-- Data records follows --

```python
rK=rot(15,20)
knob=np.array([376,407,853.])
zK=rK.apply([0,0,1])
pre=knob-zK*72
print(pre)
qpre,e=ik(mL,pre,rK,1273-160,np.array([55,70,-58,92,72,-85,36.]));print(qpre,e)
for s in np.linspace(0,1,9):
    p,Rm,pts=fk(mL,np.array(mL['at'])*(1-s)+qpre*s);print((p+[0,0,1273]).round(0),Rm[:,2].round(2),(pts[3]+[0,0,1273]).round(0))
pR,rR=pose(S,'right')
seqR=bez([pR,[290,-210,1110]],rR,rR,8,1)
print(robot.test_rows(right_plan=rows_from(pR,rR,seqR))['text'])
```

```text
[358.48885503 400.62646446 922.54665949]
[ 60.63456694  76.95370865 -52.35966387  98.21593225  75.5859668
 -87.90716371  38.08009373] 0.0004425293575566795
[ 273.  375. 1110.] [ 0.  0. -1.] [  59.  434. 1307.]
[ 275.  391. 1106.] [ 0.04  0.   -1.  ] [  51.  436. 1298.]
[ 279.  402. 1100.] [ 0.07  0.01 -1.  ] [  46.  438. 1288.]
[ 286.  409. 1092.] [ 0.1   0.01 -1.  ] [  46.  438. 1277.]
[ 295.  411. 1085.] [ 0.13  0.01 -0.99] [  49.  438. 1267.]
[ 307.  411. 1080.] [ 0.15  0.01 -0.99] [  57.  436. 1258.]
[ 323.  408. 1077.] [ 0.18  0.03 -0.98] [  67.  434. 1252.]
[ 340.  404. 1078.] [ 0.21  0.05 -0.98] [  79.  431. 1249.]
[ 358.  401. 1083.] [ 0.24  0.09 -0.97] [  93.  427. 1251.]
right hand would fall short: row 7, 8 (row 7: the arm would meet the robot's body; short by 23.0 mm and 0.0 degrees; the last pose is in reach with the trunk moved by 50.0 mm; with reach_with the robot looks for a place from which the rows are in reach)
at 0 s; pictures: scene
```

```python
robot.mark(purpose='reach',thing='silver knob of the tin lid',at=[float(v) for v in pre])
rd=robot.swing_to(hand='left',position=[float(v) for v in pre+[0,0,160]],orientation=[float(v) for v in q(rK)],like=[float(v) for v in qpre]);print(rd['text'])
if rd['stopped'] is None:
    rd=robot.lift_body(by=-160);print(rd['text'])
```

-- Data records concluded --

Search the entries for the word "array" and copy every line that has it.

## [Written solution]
knob=np.array([376,407,853.])
qpre,e=ik(mL,pre,rK,1273-160,np.array([55,70,-58,92,72,-85,36.]));print(qpre,e)
    p,Rm,pts=fk(mL,np.array(mL['at'])*(1-s)+qpre*s);print((p+[0,0,1273]).round(0),Rm[:,2].round(2),(pts[3]+[0,0,1273]).round(0))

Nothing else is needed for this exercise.